An unidentified fellow Mililing villager was quoted by Yangcheng Evening News as saying that Liang was gifted growing up there, adding that “he taught himself senior high-school maths when he was still a junior”.
During the 2002-2010 period when he studied in Zhejiang University, Liang developed an interest in applying machine-learning technology to quantitative trading.
In 2015, Liang founded High-Flyer Quant, which uses deep-learning algorithms to run what has become one of the largest quantitative hedge funds in mainland China.
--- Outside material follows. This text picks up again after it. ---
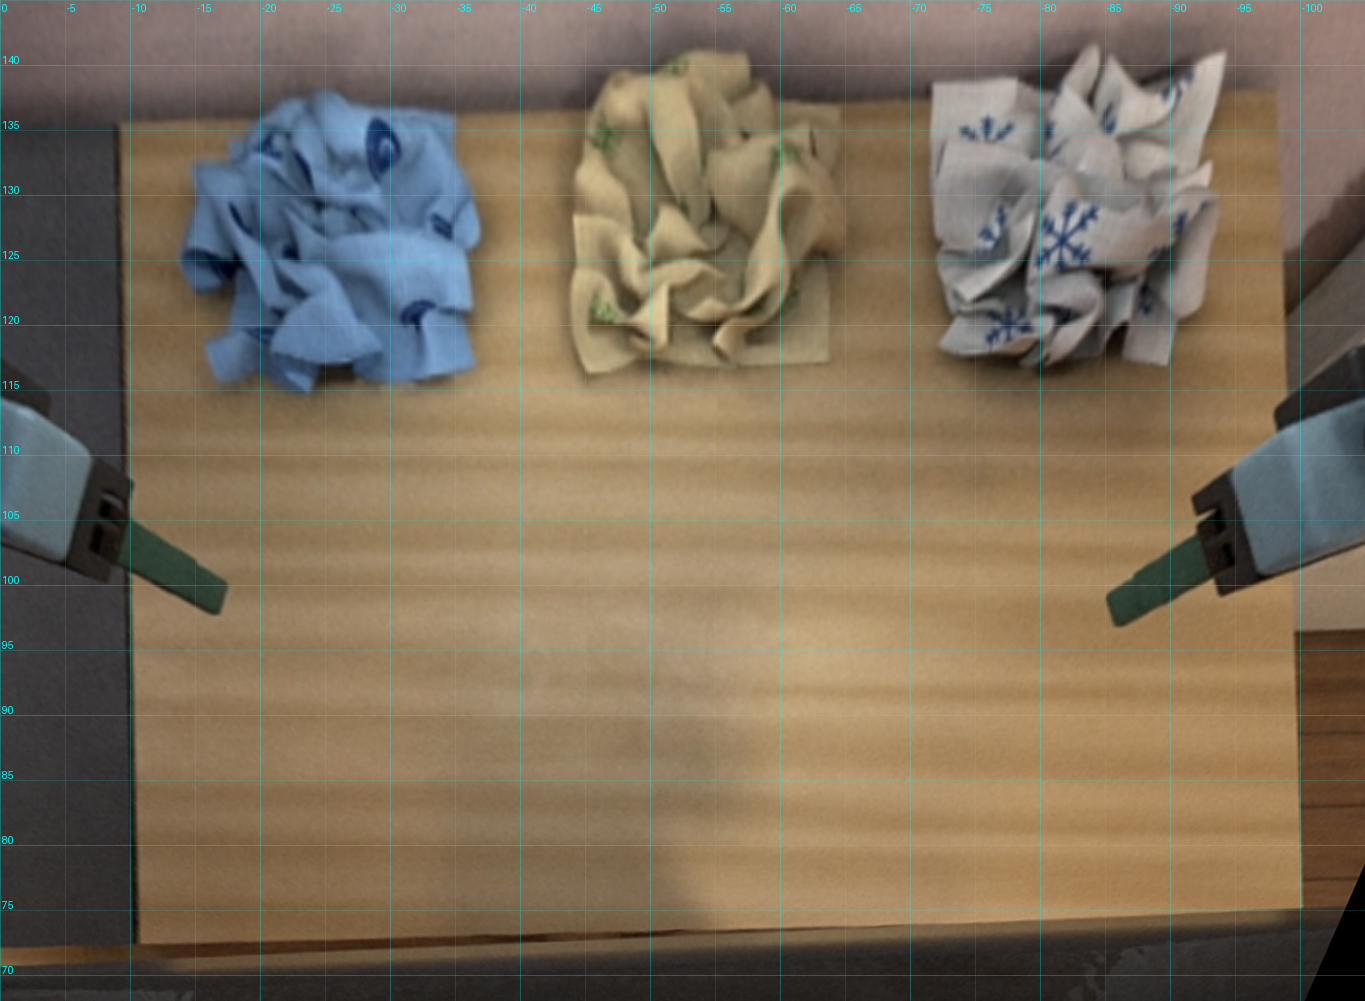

In 2023, the company spun off DeepSeek as an independent enterprise.
There are certain similarities between Liang and Jim Simons, the American quantitative hedge fund manager and mathematician, according to journalist Gregory Zuckerman, who wrote a book about the US billionaire titled The Man Who Solved the Market.
Liang apparently draws inspiration from Simons and agreed to write the preface of the book’s Chinese edition, Zuckerman reported in The Wall Street Journal.
“The publication of this book unravels many previously unresolved mysteries and brings us a wealth of experiences to learn from,” Liang wrote in the preface.
Liang also pointed out that whenever he encounters difficulties at work, he recalls Simons’ words: “There must be a way to model prices.”